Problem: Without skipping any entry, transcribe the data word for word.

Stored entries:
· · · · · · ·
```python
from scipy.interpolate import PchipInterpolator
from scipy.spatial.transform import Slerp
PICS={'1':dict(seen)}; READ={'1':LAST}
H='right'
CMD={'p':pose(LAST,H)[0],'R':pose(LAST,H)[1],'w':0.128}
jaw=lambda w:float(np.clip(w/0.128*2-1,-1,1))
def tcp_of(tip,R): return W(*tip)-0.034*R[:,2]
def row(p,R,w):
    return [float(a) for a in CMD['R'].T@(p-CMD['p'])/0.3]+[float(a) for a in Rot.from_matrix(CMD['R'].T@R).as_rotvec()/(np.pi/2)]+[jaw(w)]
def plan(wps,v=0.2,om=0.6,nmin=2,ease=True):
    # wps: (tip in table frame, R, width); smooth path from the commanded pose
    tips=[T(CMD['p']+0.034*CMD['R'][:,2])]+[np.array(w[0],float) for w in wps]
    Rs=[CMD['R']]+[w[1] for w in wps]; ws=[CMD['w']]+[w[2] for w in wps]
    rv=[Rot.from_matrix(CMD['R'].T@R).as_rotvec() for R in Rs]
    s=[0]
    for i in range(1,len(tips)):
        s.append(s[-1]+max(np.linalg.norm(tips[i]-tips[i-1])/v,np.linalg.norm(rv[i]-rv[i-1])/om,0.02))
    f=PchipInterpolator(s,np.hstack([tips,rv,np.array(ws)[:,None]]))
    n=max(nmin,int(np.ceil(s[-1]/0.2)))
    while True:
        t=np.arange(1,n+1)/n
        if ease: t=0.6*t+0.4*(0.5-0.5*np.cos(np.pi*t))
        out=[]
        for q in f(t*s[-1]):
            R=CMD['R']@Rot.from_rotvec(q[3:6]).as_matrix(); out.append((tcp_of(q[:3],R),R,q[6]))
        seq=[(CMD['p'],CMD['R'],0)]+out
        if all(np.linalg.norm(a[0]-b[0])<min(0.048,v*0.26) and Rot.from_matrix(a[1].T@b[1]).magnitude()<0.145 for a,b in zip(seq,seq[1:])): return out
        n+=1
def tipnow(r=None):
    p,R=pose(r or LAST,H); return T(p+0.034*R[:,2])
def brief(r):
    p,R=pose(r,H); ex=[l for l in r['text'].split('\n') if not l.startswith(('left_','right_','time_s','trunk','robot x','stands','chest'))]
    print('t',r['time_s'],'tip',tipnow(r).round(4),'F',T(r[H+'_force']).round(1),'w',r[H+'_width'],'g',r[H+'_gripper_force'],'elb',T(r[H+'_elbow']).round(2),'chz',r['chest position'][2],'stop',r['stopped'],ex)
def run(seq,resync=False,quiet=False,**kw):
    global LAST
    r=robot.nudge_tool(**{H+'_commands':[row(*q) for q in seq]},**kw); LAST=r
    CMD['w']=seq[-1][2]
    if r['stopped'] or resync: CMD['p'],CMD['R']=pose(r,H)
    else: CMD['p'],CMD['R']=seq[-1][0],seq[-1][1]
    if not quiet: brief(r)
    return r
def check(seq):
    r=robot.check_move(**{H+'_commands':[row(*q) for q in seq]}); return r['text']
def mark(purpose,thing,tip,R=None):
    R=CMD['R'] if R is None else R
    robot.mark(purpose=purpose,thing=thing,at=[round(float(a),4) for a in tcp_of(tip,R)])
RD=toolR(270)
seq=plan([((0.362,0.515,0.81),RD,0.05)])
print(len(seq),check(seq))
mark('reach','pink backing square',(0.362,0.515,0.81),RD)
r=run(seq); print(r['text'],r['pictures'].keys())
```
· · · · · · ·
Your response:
```python
from scipy.interpolate import PchipInterpolator
from scipy.spatial.transform import Slerp
PICS={'1':dict(seen)}; READ={'1':LAST}
H='right'
CMD={'p':pose(LAST,H)[0],'R':pose(LAST,H)[1],'w':0.128}
jaw=lambda w:float(np.clip(w/0.128*2-1,-1,1))
def tcp_of(tip,R): return W(*tip)-0.034*R[:,2]
def row(p,R,w):
    return [float(a) for a in CMD['R'].T@(p-CMD['p'])/0.3]+[float(a) for a in Rot.from_matrix(CMD['R'].T@R).as_rotvec()/(np.pi/2)]+[jaw(w)]
def plan(wps,v=0.2,om=0.6,nmin=2,ease=True):
    # wps: (tip in table frame, R, width); smooth path from the commanded pose
    tips=[T(CMD['p']+0.034*CMD['R'][:,2])]+[np.array(w[0],float) for w in wps]
    Rs=[CMD['R']]+[w[1] for w in wps]; ws=[CMD['w']]+[w[2] for w in wps]
    rv=[Rot.from_matrix(CMD['R'].T@R).as_rotvec() for R in Rs]
    s=[0]
    for i in range(1,len(tips)):
        s.append(s[-1]+max(np.linalg.norm(tips[i]-tips[i-1])/v,np.linalg.norm(rv[i]-rv[i-1])/om,0.02))
    f=PchipInterpolator(s,np.hstack([tips,rv,np.array(ws)[:,None]]))
    n=max(nmin,int(np.ceil(s[-1]/0.2)))
    while True:
        t=np.arange(1,n+1)/n
        if ease: t=0.6*t+0.4*(0.5-0.5*np.cos(np.pi*t))
        out=[]
        for q in f(t*s[-1]):
            R=CMD['R']@Rot.from_rotvec(q[3:6]).as_matrix(); out.append((tcp_of(q[:3],R),R,q[6]))
        seq=[(CMD['p'],CMD['R'],0)]+out
        if all(np.linalg.norm(a[0]-b[0])<min(0.048,v*0.26) and Rot.from_matrix(a[1].T@b[1]).magnitude()<0.145 for a,b in zip(seq,seq[1:])): return out
        n+=1
def tipnow(r=None):
    p,R=pose(r or LAST,H); return T(p+0.034*R[:,2])
def brief(r):
    p,R=pose(r,H); ex=[l for l in r['text'].split('\n') if not l.startswith(('left_','right_','time_s','trunk','robot x','stands','chest'))]
    print('t',r['time_s'],'tip',tipnow(r).round(4),'F',T(r[H+'_force']).round(1),'w',r[H+'_width'],'g',r[H+'_gripper_force'],'elb',T(r[H+'_elbow']).round(2),'chz',r['chest position'][2],'stop',r['stopped'],ex)
def run(seq,resync=False,quiet=False,**kw):
    global LAST
    r=robot.nudge_tool(**{H+'_commands':[row(*q) for q in seq]},**kw); LAST=r
    CMD['w']=seq[-1][2]
    if r['stopped'] or resync: CMD['p'],CMD['R']=pose(r,H)
    else: CMD['p'],CMD['R']=seq[-1][0],seq[-1][1]
    if not quiet: brief(r)
    return r
def check(seq):
    r=robot.check_move(**{H+'_commands':[row(*q) for q in seq]}); return r['text']
def mark(purpose,thing,tip,R=None):
    R=CMD['R'] if R is None else R
    robot.mark(purpose=purpose,thing=thing,at=[round(float(a),4) for a in tcp_of(tip,R)])
RD=toolR(270)
seq=plan([((0.362,0.515,0.81),RD,0.05)])
print(len(seq),check(seq))
mark('reach','pink backing square',(0.362,0.515,0.81),RD)
r=run(seq); print(r['text'],r['pictures'].keys())
```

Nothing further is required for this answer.